Coltrane’s borrowed gun sounded like an army of roaring beavers
chewing
the hotel to pieces.

“Take that, you whoreson kid-stealers!” Coltrane shouted,
and then Poe was safe, behind the
Liahona
.

The more normal gunfire resumed as he dragged his body up
the ladder and threw himself onto his belly on its deck.
 
Poe coughed deeply, almost choking on
the thick ball of blood and phlegm that came up and that he spat over the side.
 
He wiped his mouth on his coat sleeve
like any barbarian, and when he looked up he found himself staring into the
face of Captain Dan Jones.

“Welcome aboard!” Jones shouted.
 
“That’s an impressive weapon your friend has, boyo, but I
can’t say I know what you’re up to!”

Poe pointed to where he could just see the Irishman and the
boy, disappearing into the weeds at the bottom of the hotel’s long yard.
 
“I’ve got something in the hold,” he
explained.
 
“Something to put an
end to the fight, so we can get the boy.”

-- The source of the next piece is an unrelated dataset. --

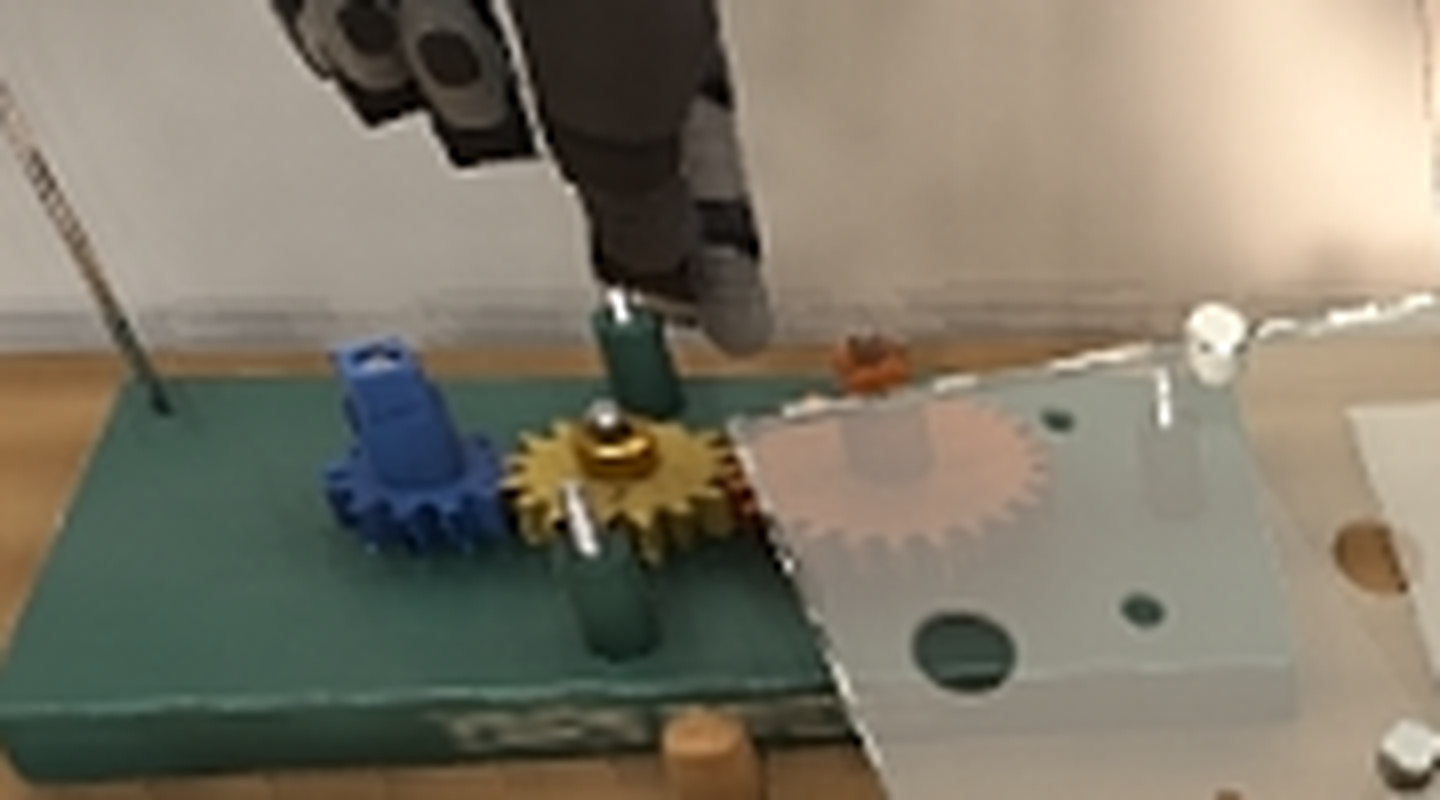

Captain Jones’s face lit up into a snarl as he saw the
child.
 
“To hell with the hold, Mr.
Jamison!
 
I’ve got something in the
wheelhouse.”
 
He gripped Poe’s
shoulder in solidarity.
 
“Hold on!”

Jones scrambled on hands and knees into the
Liahona’s
wheelhouse, under the chest-high scythe of whizzing
Danite bullets.
 
Poe wondered if he
was about to fire the railguns at the Danites, but they didn’t seem to be very
accurate, especially at short range.
 
All he would do is punch holes in the hotel, which was already in bad
shape.

Then Poe realized what Jones was up to, and wrapped his arms
around the base of the nearest Franklin Pole.

The
Liahona
groaned
as she shifted into gear, steam and coal smoke exploded out her tailpipes, and
she lurched into forward motion—

Poe held on—

he heard a ragged cheer from the stable—

then the
Liahona
plowed into the Hot Springs Hotel and Brewery.

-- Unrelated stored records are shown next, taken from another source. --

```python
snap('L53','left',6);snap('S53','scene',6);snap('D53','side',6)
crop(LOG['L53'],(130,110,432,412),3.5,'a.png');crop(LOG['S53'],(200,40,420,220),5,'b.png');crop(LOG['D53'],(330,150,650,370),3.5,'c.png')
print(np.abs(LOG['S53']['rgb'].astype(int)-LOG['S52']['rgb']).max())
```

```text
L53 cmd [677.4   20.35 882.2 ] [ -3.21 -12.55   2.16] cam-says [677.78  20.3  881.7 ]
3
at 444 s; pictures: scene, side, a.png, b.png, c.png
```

The dusty blue sky above and around Poe exploded into timber
fragments and shattered furniture.
 
There was suddenly a ceiling above him, and then there wasn’t, and then
there was again.
 
Startled Danites
on the second storey of the hotel turned to shoot at the
Liahona
as it moved through them.
 

Poe drew his pistol and gamely returned fire, along with
several of the truck-men, but the gun battle was brief.
 
The Danites disappeared, flying away
into oblivion as the hotel fell asunder under their feet.
 
Poe felt tired and rattled and his lung
felt like a stinking swamp of death.
 
He struggled up the Franklin Pole to his feet, peering through the
exploding and collapsing walls around him to try to see the Irishman and the
boy.

Or Roxie.

Had she said “I love you” to him?

CLANG-NG-NG-NG!

The
Liahona
crashed
to a stop and Poe fell to the deck, hard, and skidded.

His head spun.
 
Steam billowed up around him.
 
Had the Liahona ruptured its boiler? he wondered.
 
But it seemed like there was too much
steam for that.

Screaming.

Poe reeled to his feet, vision still swimming.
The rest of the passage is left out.